Malgré le début du conflit russo-ukrainien, la menace informatique n’a pas connu d’évolution majeure l’an dernier, note l’Agence nationale de la sécurité des systèmes d’information (ANSSI) dans son Panorama de la cybermenace 2022 : les grandes tendances observées en 2021 se confirment, et la vigilance est toujours de mise.

“Le niveau général de la menace se maintient en 2022 avec 831 intrusions avérées contre 1082 en 2021”, écrit l’ANSSI dans son rapport annuel, publié en février. En soulignant que ce nombre inférieur “ne saurait être interprété comme une baisse du niveau de la menace”.

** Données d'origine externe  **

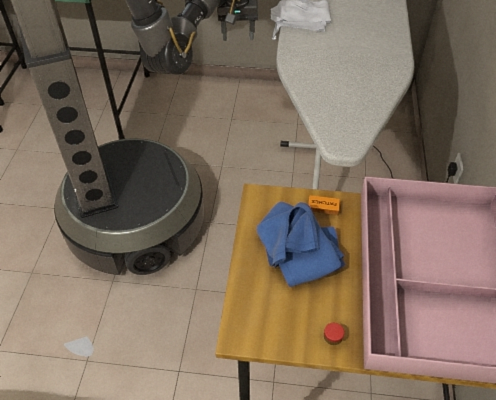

DES CAPACITÉS D’ATTAQUE AMÉLIORÉES POUR SERVIR LES MÊMES OBJECTIFS

Les structures importantes étant mieux protégées, les attaquant les délaissent (à l’exception des hôpitaux) pour se concentrer sur un “ciblage périphérique” : “Les prestataires, les fournisseurs, les sous-traitants, les organismes de tutelle et l’écosystème plus large de leurs cibles finales.”

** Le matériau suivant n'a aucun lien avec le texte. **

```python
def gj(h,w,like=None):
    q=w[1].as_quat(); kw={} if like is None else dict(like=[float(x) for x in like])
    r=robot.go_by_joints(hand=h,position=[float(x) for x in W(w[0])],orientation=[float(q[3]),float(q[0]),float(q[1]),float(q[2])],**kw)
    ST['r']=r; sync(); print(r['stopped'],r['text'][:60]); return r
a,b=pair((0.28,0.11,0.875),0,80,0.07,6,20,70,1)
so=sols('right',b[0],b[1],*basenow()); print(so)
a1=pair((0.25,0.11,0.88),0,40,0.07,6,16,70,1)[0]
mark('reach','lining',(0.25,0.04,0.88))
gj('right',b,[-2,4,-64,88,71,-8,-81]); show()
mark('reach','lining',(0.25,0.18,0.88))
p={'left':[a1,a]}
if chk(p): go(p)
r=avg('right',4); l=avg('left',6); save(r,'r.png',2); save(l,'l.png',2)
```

“La convergence des outils et techniques des différents profils d’attaquants se poursuit en 2022”, relève l’ANSSI, ce qui pose “des difficultés de caractérisation de la menace”, puisque “les attaquants étatiques poursuivent l’utilisation de codes et de méthodes traditionnellement employés dans le milieu cybercriminel”. C’est le cas des rançongiciels, employés afin de saboter les structures informatiques et déstabiliser leurs adversaires, ce qu’a subi l’Albanie de la part de l’Iran en juillet.

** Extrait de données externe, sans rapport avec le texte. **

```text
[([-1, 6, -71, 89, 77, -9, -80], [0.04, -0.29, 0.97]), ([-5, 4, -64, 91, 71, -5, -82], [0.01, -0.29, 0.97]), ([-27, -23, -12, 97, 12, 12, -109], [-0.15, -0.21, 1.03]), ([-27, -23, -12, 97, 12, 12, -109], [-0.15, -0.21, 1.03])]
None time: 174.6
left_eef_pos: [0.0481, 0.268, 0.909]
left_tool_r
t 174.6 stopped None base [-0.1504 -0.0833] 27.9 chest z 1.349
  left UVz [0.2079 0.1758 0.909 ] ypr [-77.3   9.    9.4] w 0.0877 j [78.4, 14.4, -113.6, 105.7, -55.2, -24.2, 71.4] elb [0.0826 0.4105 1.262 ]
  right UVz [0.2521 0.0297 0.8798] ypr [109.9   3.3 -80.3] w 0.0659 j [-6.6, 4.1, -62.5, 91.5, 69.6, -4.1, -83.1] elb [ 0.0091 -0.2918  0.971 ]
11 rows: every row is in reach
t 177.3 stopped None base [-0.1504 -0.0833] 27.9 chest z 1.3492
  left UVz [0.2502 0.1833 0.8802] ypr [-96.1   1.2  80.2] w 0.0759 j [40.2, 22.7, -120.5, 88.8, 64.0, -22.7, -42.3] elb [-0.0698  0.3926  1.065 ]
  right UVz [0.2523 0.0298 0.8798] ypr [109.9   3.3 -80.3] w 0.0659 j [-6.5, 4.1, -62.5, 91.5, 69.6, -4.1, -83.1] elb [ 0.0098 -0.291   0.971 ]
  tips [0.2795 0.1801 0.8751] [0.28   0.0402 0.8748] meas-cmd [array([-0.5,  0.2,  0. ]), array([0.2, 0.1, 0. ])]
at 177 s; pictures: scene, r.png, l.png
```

Devant le gain financier et la déstabilisation, c’est l’espionnage informatique qui demeure la catégorie de menace ayant le plus sollicité les équipes de l’ANSSI en 2022, avec la Chine en toile de fond. “Comme en 2021, la majorité des cas d’espionnage informatique traités par l’agence impliquait de nouveau des modes opératoires associés en source ouverte à la Chine”, soit 9 des 19 opérations de cyberdéfense pour incidents majeurs effectuées en 2022. “Ces intrusions répétées de modes opératoires étrangers témoignent d’un effort continu pour s’introduire dans les réseaux d’entreprises stratégiques françaises.”

LA RUSSIE PRIVE DES MILLIERS DE FRANÇAIS DE MOYENS DE COMMUNICATION

Quant à l’invasion russe en Ukraine, elle “a fourni un contexte propice à l’augmentation des actions de déstabilisation en Europe. L’ANSSI a observé des attaques par déni de service distribué, par sabotage informatique ainsi que des opérations informationnelles s’appuyant sur des compromissions de systèmes d’information.”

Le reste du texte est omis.